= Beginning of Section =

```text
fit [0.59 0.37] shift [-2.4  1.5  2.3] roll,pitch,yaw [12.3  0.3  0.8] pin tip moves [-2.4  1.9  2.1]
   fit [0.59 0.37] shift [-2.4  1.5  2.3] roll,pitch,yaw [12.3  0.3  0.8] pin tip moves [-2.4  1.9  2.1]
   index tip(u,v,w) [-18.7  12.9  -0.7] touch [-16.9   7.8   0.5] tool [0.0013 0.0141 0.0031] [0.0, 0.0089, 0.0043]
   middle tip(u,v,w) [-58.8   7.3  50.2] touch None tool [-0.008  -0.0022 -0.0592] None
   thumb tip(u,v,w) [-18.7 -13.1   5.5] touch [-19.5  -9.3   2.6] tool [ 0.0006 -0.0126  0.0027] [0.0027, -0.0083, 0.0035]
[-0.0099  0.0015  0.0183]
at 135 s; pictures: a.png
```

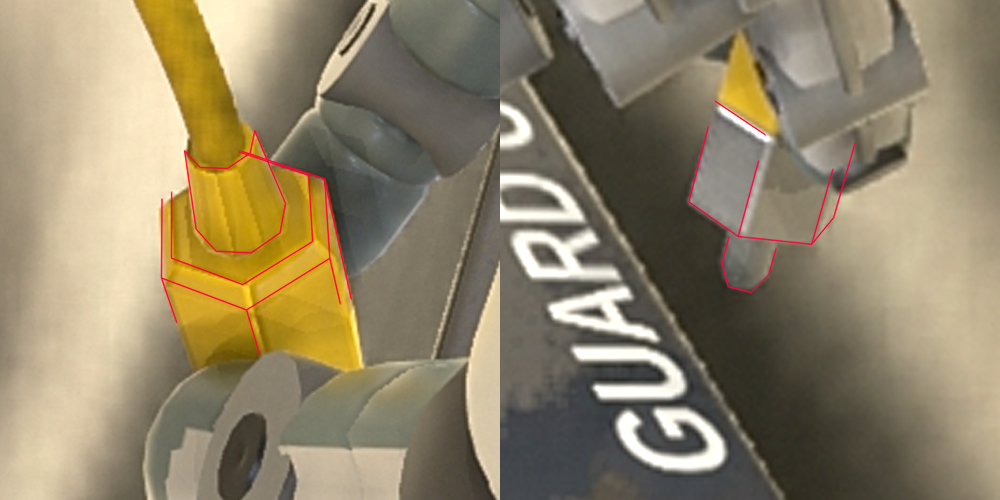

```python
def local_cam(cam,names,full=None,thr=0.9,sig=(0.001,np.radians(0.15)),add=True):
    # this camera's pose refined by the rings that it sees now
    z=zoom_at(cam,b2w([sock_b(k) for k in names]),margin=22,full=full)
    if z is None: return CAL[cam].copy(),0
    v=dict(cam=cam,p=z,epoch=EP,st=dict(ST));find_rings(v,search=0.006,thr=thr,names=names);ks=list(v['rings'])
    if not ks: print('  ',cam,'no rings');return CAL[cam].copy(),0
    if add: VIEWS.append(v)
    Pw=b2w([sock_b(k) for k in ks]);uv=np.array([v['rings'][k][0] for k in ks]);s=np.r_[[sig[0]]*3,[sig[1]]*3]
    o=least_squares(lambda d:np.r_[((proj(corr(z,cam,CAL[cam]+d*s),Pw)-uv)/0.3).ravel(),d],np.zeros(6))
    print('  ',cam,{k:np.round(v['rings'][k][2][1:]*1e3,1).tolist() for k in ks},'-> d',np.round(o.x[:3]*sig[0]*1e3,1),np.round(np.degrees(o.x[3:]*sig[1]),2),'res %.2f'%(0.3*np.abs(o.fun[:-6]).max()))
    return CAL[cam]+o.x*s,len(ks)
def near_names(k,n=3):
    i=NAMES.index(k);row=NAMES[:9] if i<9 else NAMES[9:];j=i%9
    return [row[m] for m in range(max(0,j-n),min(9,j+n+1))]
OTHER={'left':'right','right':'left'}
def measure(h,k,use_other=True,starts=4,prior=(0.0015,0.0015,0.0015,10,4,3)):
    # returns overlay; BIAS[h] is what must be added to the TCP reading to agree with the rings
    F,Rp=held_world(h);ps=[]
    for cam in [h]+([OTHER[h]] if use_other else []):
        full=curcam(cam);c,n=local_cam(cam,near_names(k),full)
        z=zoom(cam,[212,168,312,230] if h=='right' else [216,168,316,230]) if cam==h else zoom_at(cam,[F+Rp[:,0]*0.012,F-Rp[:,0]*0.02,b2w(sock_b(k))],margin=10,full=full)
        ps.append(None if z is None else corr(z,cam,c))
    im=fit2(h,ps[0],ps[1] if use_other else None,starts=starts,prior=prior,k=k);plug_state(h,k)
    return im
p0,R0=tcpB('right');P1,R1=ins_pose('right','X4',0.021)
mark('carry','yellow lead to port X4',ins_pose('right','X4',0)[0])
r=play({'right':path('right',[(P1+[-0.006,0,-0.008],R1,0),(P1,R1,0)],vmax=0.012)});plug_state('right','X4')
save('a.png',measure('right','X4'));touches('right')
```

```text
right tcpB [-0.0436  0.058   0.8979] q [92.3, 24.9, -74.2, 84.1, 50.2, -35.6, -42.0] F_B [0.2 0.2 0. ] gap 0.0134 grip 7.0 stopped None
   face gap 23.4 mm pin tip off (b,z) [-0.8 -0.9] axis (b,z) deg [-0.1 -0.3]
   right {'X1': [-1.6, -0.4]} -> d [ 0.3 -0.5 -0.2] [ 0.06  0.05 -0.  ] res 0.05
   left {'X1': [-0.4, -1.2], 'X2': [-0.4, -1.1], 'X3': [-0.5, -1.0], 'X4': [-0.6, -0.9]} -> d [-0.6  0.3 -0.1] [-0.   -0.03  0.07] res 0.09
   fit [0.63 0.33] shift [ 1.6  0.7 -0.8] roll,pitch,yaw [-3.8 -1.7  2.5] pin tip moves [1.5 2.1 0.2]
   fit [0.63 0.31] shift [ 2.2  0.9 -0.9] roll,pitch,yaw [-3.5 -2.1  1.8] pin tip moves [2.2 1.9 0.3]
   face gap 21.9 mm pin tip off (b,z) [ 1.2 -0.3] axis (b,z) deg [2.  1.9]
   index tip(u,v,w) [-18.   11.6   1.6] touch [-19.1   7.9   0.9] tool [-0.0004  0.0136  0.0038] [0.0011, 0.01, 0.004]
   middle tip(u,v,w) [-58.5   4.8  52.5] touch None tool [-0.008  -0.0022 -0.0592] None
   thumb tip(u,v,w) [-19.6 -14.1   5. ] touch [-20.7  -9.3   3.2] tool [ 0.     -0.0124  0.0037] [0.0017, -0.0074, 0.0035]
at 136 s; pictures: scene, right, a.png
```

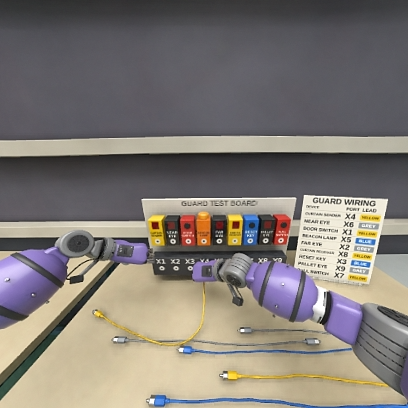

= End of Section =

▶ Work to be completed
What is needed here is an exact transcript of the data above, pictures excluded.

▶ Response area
```text
fit [0.59 0.37] shift [-2.4  1.5  2.3] roll,pitch,yaw [12.3  0.3  0.8] pin tip moves [-2.4  1.9  2.1]
   fit [0.59 0.37] shift [-2.4  1.5  2.3] roll,pitch,yaw [12.3  0.3  0.8] pin tip moves [-2.4  1.9  2.1]
   index tip(u,v,w) [-18.7  12.9  -0.7] touch [-16.9   7.8   0.5] tool [0.0013 0.0141 0.0031] [0.0, 0.0089, 0.0043]
   middle tip(u,v,w) [-58.8   7.3  50.2] touch None tool [-0.008  -0.0022 -0.0592] None
   thumb tip(u,v,w) [-18.7 -13.1   5.5] touch [-19.5  -9.3   2.6] tool [ 0.0006 -0.0126  0.0027] [0.0027, -0.0083, 0.0035]
[-0.0099  0.0015  0.0183]
at 135 s; pictures: a.png
```


```python
def local_cam(cam,names,full=None,thr=0.9,sig=(0.001,np.radians(0.15)),add=True):
    # this camera's pose refined by the rings that it sees now
    z=zoom_at(cam,b2w([sock_b(k) for k in names]),margin=22,full=full)
    if z is None: return CAL[cam].copy(),0
    v=dict(cam=cam,p=z,epoch=EP,st=dict(ST));find_rings(v,search=0.006,thr=thr,names=names);ks=list(v['rings'])
    if not ks: print('  ',cam,'no rings');return CAL[cam].copy(),0
    if add: VIEWS.append(v)
    Pw=b2w([sock_b(k) for k in ks]);uv=np.array([v['rings'][k][0] for k in ks]);s=np.r_[[sig[0]]*3,[sig[1]]*3]
    o=least_squares(lambda d:np.r_[((proj(corr(z,cam,CAL[cam]+d*s),Pw)-uv)/0.3).ravel(),d],np.zeros(6))
    print('  ',cam,{k:np.round(v['rings'][k][2][1:]*1e3,1).tolist() for k in ks},'-> d',np.round(o.x[:3]*sig[0]*1e3,1),np.round(np.degrees(o.x[3:]*sig[1]),2),'res %.2f'%(0.3*np.abs(o.fun[:-6]).max()))
    return CAL[cam]+o.x*s,len(ks)
def near_names(k,n=3):
    i=NAMES.index(k);row=NAMES[:9] if i<9 else NAMES[9:];j=i%9
    return [row[m] for m in range(max(0,j-n),min(9,j+n+1))]
OTHER={'left':'right','right':'left'}
def measure(h,k,use_other=True,starts=4,prior=(0.0015,0.0015,0.0015,10,4,3)):
    # returns overlay; BIAS[h] is what must be added to the TCP reading to agree with the rings
    F,Rp=held_world(h);ps=[]
    for cam in [h]+([OTHER[h]] if use_other else []):
        full=curcam(cam);c,n=local_cam(cam,near_names(k),full)
        z=zoom(cam,[212,168,312,230] if h=='right' else [216,168,316,230]) if cam==h else zoom_at(cam,[F+Rp[:,0]*0.012,F-Rp[:,0]*0.02,b2w(sock_b(k))],margin=10,full=full)
        ps.append(None if z is None else corr(z,cam,c))
    im=fit2(h,ps[0],ps[1] if use_other else None,starts=starts,prior=prior,k=k);plug_state(h,k)
    return im
p0,R0=tcpB('right');P1,R1=ins_pose('right','X4',0.021)
mark('carry','yellow lead to port X4',ins_pose('right','X4',0)[0])
r=play({'right':path('right',[(P1+[-0.006,0,-0.008],R1,0),(P1,R1,0)],vmax=0.012)});plug_state('right','X4')
save('a.png',measure('right','X4'));touches('right')
```

```text
right tcpB [-0.0436  0.058   0.8979] q [92.3, 24.9, -74.2, 84.1, 50.2, -35.6, -42.0] F_B [0.2 0.2 0. ] gap 0.0134 grip 7.0 stopped None
   face gap 23.4 mm pin tip off (b,z) [-0.8 -0.9] axis (b,z) deg [-0.1 -0.3]
   right {'X1': [-1.6, -0.4]} -> d [ 0.3 -0.5 -0.2] [ 0.06  0.05 -0.  ] res 0.05
   left {'X1': [-0.4, -1.2], 'X2': [-0.4, -1.1], 'X3': [-0.5, -1.0], 'X4': [-0.6, -0.9]} -> d [-0.6  0.3 -0.1] [-0.   -0.03  0.07] res 0.09
   fit [0.63 0.33] shift [ 1.6  0.7 -0.8] roll,pitch,yaw [-3.8 -1.7  2.5] pin tip moves [1.5 2.1 0.2]
   fit [0.63 0.31] shift [ 2.2  0.9 -0.9] roll,pitch,yaw [-3.5 -2.1  1.8] pin tip moves [2.2 1.9 0.3]
   face gap 21.9 mm pin tip off (b,z) [ 1.2 -0.3] axis (b,z) deg [2.  1.9]
   index tip(u,v,w) [-18.   11.6   1.6] touch [-19.1   7.9   0.9] tool [-0.0004  0.0136  0.0038] [0.0011, 0.01, 0.004]
   middle tip(u,v,w) [-58.5   4.8  52.5] touch None tool [-0.008  -0.0022 -0.0592] None
   thumb tip(u,v,w) [-19.6 -14.1   5. ] touch [-20.7  -9.3   3.2] tool [ 0.     -0.0124  0.0037] [0.0017, -0.0074, 0.0035]
at 136 s; pictures: scene, right, a.png
```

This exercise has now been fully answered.